偶然の賜物〔TKLM9/11・12/18〕

 88年頃から98年頃までウッド製のリップレスを作ってきましたが、何十とある行程のうち穴開けだけはほとんど私がやっていました。(ラストの1年ぐらいは高精度で加工できる所で)量産品ながら、ハンドメイドであり、ひとつずつ微妙に違いがあります。このことが後年、ある知識を与えてくれたのです。TKLM911
 ウッドのリップレスを使用していると、ごく稀にアタリルアーがあることに気付きました。何故か、やたらに魚の反応が良いものがある。何十本の中に一つ有るか無いか、です。アタリルアーの分解は勇気がいりましたが、理由が知りたかった。そして、とうとうアタリルアーの共通点を見つけました。それは、偶然に近く、神秘と言ってよい性質でした。シンクロとか共鳴とかのとても再現が難しいものです。TKLMには、それを少しだけ込める事ができたのです。
 90㎜のプロトタイプは、当時の干潟等で釣れ過ぎ、呑まれ過ぎで仲間内では封印されたものです。K-TENの暦からするとデザイン自体はBKLMより前のものですが、例のシンピの威力は絶大でした。それに新型の重心移動システムにより飛距離は1グラム単位あたりでは最強になりました。
 そこで、奇妙な努力が始まります。大物用として付けた大きめのフックは、目的がもう一つあり、口周りで引っ掛かり易くして、呑まれ対策でもあります。浮力を調整して極端な小物には弾かれ易くもしました。カタカタ音も、あえて残してあります。元々、リアルである必要もない。つまり、釣れなくするほうにも配慮した唯一のルアーかも知れません。それでも良く釣れることは、皆さんご存じですね。
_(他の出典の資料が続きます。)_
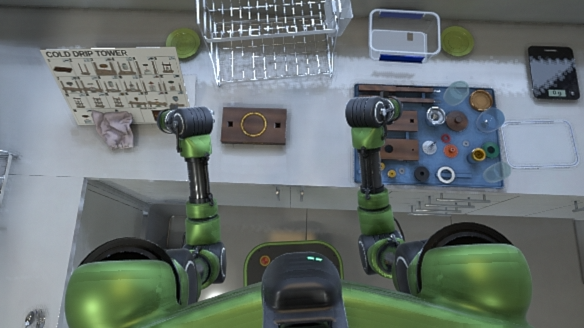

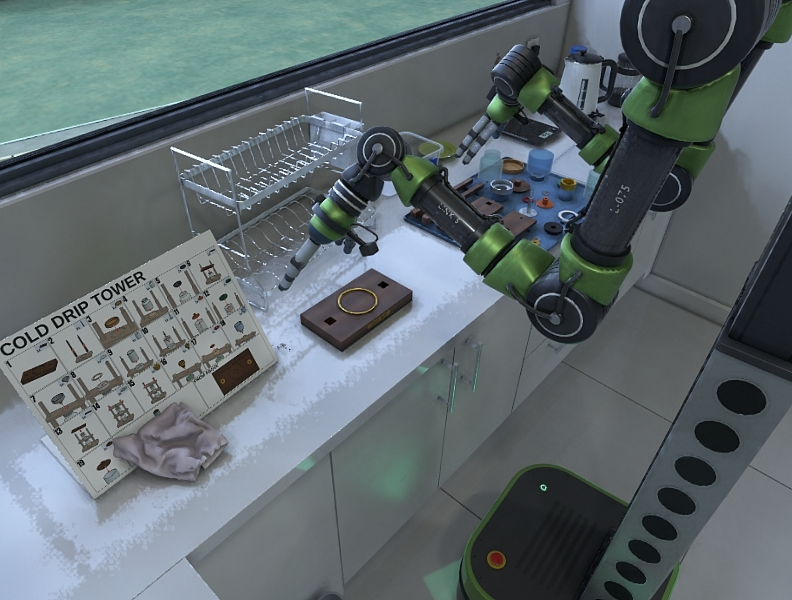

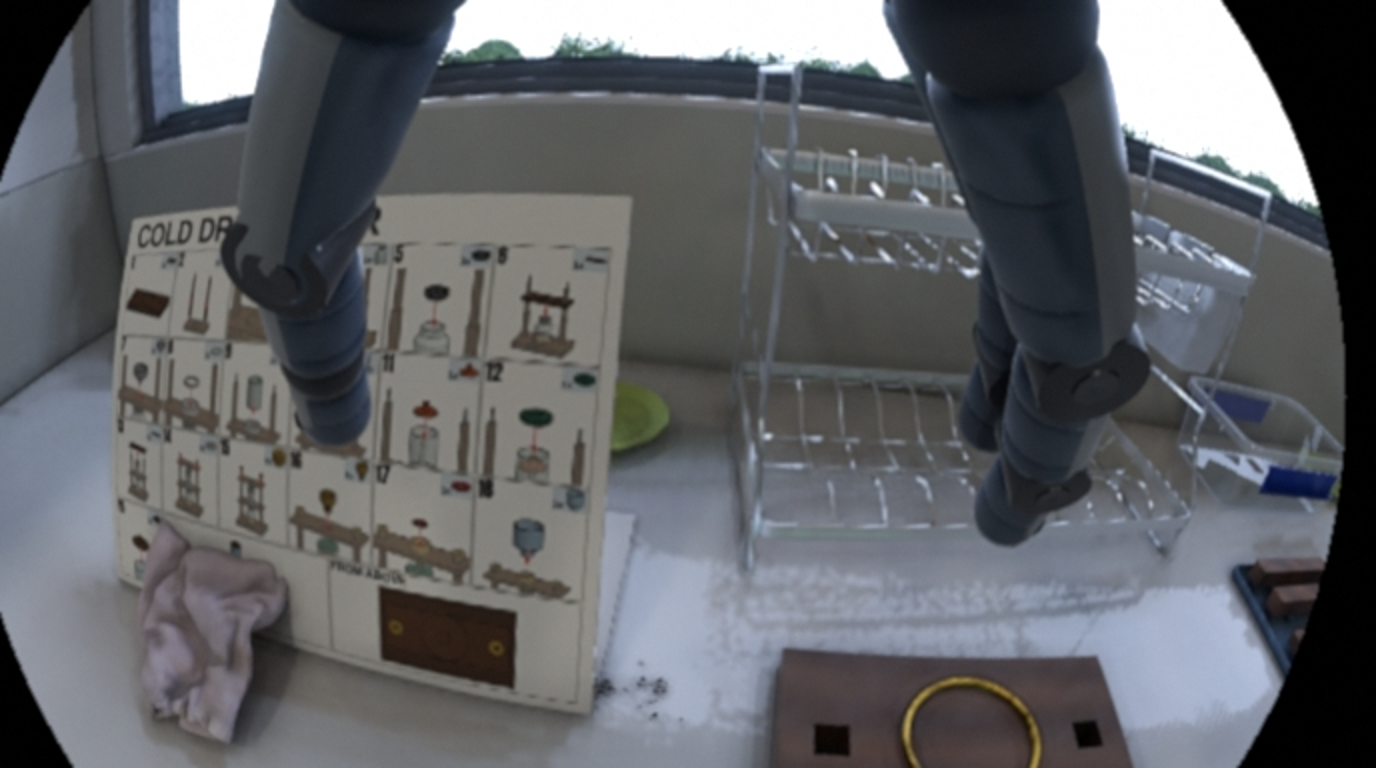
 この頃、一見、違って見えるけれども、コンセプトやシルエットや動きの原理がカブるルアーが幾つか出てきました。これを進化と言うのか私にはわかりません。そして当然、丁度良い塩梅にするということはできません。このタイプを使うときには、頻繁に呑まれるので、バーブレスにすることをお勧めします。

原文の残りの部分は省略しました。